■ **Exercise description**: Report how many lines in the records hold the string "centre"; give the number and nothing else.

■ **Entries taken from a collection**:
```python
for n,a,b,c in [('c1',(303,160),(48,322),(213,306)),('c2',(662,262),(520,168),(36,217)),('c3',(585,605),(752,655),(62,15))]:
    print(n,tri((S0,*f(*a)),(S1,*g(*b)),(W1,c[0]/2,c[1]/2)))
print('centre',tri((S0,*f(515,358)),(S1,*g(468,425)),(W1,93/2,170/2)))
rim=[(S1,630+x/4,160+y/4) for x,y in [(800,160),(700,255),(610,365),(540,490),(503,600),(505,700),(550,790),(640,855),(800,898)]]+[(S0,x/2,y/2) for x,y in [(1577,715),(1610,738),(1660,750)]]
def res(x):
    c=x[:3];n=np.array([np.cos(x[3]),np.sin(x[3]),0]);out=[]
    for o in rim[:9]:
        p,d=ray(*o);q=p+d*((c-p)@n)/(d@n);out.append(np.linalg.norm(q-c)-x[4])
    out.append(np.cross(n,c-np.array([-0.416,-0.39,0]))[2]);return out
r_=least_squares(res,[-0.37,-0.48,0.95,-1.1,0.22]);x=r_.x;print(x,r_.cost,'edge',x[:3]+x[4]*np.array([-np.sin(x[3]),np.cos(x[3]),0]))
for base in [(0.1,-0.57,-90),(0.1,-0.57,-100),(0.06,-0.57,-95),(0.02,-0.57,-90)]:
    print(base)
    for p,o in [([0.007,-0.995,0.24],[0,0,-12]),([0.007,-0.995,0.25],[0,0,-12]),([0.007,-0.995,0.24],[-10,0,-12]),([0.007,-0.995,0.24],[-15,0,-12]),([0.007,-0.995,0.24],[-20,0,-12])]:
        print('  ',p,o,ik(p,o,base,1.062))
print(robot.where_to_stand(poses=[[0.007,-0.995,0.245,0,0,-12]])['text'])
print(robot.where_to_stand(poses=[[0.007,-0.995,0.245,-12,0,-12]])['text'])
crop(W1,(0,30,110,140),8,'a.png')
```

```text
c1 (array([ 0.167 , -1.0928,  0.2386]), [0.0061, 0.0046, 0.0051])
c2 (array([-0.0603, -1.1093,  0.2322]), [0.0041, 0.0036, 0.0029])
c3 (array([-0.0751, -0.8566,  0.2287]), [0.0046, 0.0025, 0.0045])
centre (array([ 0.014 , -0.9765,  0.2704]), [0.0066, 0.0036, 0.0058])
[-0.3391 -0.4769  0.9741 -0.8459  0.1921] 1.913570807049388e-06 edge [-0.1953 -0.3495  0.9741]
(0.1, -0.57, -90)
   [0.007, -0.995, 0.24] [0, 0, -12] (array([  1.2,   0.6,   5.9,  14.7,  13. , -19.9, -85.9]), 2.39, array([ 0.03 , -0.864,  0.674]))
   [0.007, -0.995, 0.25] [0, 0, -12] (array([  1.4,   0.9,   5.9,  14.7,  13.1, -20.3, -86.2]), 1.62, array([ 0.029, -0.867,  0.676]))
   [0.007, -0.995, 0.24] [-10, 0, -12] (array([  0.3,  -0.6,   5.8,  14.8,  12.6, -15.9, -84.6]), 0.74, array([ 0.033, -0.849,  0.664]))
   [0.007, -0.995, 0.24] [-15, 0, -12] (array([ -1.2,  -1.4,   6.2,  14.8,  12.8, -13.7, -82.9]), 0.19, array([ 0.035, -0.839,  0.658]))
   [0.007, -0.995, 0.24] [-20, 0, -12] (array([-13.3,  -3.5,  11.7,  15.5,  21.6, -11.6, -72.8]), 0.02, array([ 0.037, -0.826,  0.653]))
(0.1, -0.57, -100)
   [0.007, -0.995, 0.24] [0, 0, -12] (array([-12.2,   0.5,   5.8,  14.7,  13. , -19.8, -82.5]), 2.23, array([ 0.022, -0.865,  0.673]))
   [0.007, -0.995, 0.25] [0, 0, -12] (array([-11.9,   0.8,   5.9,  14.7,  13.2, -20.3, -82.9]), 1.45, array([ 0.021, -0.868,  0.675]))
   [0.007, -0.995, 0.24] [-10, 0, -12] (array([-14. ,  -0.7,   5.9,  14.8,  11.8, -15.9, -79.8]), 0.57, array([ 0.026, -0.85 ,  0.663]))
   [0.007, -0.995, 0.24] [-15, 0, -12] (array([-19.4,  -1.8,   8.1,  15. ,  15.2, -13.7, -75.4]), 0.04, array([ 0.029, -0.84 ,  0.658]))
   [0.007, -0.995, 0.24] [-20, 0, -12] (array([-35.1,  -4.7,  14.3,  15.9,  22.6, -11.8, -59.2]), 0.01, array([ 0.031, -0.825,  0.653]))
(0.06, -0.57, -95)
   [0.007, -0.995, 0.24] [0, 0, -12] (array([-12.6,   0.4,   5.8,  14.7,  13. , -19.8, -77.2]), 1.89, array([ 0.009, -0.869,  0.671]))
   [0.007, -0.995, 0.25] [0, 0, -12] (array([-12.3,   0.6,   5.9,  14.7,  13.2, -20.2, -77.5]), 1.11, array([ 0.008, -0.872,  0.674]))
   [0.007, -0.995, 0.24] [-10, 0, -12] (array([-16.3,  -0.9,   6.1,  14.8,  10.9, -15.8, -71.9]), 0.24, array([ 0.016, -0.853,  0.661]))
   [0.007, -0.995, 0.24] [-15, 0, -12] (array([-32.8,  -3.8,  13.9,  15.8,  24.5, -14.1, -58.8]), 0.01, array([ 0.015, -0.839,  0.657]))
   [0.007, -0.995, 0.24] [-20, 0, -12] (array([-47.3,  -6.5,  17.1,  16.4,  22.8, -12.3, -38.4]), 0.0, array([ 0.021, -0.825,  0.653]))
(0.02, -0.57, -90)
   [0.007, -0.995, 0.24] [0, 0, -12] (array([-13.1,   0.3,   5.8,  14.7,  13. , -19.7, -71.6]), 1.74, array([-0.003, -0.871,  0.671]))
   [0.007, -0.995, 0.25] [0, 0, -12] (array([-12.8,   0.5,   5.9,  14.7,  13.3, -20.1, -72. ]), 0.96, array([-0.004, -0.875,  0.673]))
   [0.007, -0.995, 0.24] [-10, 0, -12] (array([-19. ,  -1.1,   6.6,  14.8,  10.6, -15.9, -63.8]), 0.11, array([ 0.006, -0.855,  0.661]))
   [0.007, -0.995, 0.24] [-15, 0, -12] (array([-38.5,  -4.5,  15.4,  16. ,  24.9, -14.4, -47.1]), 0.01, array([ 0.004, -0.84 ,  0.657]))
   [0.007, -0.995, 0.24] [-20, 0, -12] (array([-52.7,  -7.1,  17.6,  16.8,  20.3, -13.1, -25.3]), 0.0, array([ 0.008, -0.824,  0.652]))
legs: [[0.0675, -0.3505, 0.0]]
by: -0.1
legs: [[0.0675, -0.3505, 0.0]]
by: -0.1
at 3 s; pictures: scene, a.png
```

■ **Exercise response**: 2